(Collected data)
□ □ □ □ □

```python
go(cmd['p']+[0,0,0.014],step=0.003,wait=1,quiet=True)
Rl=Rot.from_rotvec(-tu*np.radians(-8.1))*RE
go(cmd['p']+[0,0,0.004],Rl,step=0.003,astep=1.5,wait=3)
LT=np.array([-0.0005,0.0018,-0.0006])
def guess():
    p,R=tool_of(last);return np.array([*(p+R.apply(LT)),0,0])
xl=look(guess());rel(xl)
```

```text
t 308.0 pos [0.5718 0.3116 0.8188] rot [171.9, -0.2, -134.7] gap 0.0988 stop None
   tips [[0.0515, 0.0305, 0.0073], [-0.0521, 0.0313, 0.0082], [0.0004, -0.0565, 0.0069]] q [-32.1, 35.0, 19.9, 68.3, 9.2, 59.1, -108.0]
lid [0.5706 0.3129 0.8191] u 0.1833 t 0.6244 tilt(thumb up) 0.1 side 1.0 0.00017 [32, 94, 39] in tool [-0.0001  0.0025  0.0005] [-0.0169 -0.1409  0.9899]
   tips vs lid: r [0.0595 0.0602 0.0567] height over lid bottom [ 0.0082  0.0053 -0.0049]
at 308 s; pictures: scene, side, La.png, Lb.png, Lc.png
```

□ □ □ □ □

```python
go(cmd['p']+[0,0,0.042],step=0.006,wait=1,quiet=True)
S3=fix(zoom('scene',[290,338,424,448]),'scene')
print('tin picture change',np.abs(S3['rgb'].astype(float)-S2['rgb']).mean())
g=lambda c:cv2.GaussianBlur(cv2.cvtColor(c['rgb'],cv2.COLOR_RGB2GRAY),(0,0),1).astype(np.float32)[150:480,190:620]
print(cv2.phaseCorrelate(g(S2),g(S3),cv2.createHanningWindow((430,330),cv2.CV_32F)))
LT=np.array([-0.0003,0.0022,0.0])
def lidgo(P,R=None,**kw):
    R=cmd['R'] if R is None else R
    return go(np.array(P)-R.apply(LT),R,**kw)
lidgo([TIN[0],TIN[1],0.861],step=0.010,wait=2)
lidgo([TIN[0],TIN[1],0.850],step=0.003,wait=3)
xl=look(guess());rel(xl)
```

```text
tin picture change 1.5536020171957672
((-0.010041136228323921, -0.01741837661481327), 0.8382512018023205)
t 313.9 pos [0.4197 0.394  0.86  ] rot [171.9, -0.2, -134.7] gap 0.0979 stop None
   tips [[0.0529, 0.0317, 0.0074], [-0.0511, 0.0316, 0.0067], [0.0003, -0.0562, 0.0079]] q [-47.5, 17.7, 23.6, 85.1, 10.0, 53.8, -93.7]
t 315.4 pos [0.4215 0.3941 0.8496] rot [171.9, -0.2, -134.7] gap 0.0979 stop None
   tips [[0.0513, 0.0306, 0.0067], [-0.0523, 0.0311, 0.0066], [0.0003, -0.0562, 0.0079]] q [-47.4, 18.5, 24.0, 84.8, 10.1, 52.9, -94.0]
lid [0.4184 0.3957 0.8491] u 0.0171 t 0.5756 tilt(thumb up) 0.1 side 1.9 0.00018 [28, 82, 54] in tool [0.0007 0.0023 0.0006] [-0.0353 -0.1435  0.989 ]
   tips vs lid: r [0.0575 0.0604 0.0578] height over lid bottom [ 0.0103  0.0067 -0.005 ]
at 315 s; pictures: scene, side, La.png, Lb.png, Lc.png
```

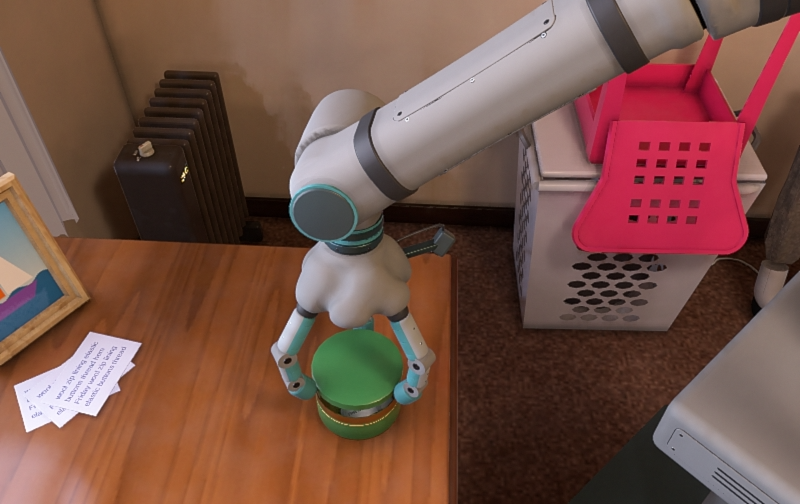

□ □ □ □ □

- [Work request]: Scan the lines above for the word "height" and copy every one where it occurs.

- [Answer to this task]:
   tips vs lid: r [0.0595 0.0602 0.0567] height over lid bottom [ 0.0082  0.0053 -0.0049]
   tips vs lid: r [0.0575 0.0604 0.0578] height over lid bottom [ 0.0103  0.0067 -0.005 ]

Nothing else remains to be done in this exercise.